A su alrededor, varios pies se arrastraron ejecutando una complicada danza. Alguien le pisó el trasero, tropezó, gritó «¡Joder!» y luego le dieron una patada en la cadera. Todo sucedía muy lejos. Quizá más tarde le dolería, pero en ese momento no era para tanto.

Unas manos lo agarraron y lo pusieron de pie. Barbie intentó levantar la cabeza, pero en general era más fácil dejarla colgando sin más. Lo empujaron casi a rastras por el pasillo hacia la celda del final, el linóleo verde resbalaba entre sus pies. ¿Qué había dicho Denton arriba? «Tu suite espera.»

Pero dudo que haya bombones en la almohada y que me hayan abierto las sábanas de la cama, pensó Barbie. Tampoco le importaba. Lo único que quería era que lo dejaran solo para lamerse las heridas.
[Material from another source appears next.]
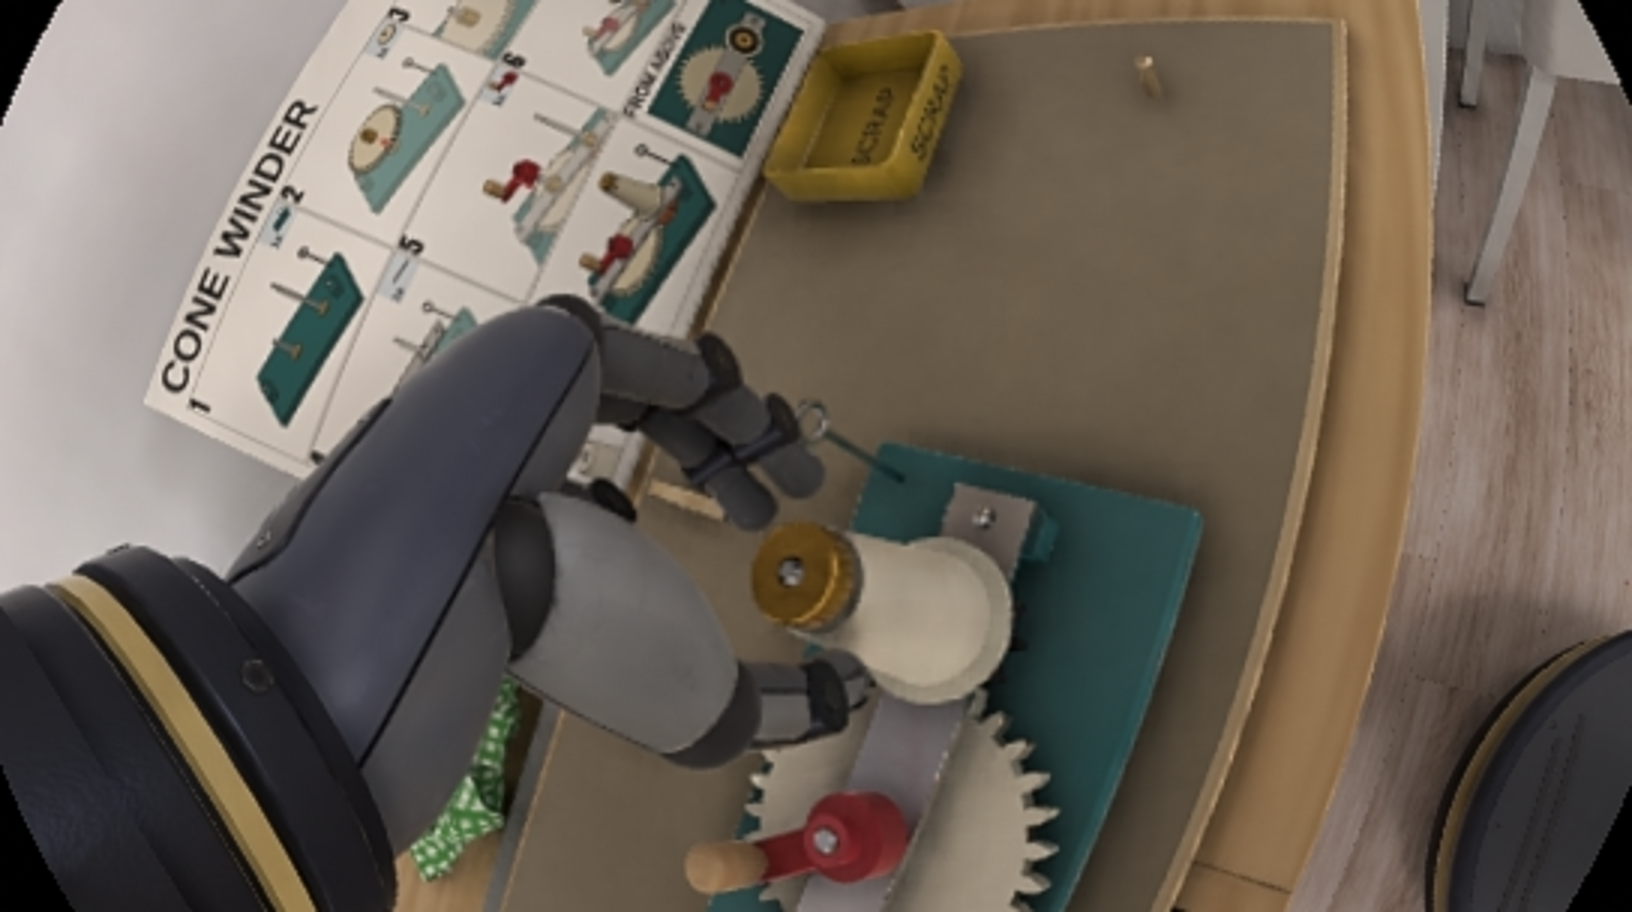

A la entrada de la celda, alguien le puso un zapato en el culo para que se diera más prisa. Voló hacia delante, levantó el brazo derecho para evitar aterrizar de cara contra la pared de bloques de hormigón color verde. Intentó levantar también el brazo izquierdo, pero todavía lo tenía dormido desde el codo hacia abajo. Sin embargo, había conseguido protegerse la cabeza, y eso estaba bien. Rebotó, se tambaleó y después volvió a caer de rodillas, esta vez junto al catre, como si estuviera a punto de rezar antes de acostarse. Detrás de él, la puerta de la celda sonaba mientras se cerraba avanzando por su riel.

Barbie apoyó las manos en el camastro y se incorporó, el brazo izquierdo ya empezaba a funcionar un poco. Se volvió justo a tiempo para ver a Randolph alejándose con un agresivo paso jactancioso; los puños apretados, la cabeza gacha. Más allá de él, Denton estaba desenrollando lo que quedaba del vendaje de Searles mientras este lo fulminaba con la mirada (la fuerza de esa mirada perdía cierta efectividad debido a las gafas de sol, que se sostenían torcidas sobre su nariz). Más allá de los agentes varones, al pie de la escalera, estaban las mujeres. Ambas tenían idéntica expresión de consternación y confusión. El rostro de Linda Everett estaba más pálido que nunca, y Barbie creyó ver el brillo de las lágrimas en sus pestañas.

Intentó reunir toda su fuerza de voluntad y la llamó:

– ¡Agente Everett!

La mujer dio un respingo, sobresaltada. ¿La había llamado alguien agente Everett alguna vez? Puede que los niños del colegio, cuando le tocaba estar de servicio ayudándolos a cruzar la calle, lo cual seguramente había sido su mayor responsabilidad como policía de media jornada. Hasta esa semana.

– ¡Agente Everett! ¡Señora! ¡Por favor, señora!

– ¡Calla! -dijo Freddy Denton.

Barbie no le hizo caso. Creyó que iba a perder el conocimiento, o al menos la capacidad de reacción, pero de momento lograba aguantar con todas sus fuerzas.

– ¡Dígale a su marido que examine los cadáveres! ¡Sobre todo el de la señora Perkins! ¡Agente, tienen que examinar los cadáveres! ¡No los llevarán al hospital! ¡Rennie no dejará que…!

Peter Randolph se adelantó. Barbie vio lo que había sacado del cinturón de Freddy Denton e intentó levantar los brazos para protegerse la cara, pero le pesaban demasiado.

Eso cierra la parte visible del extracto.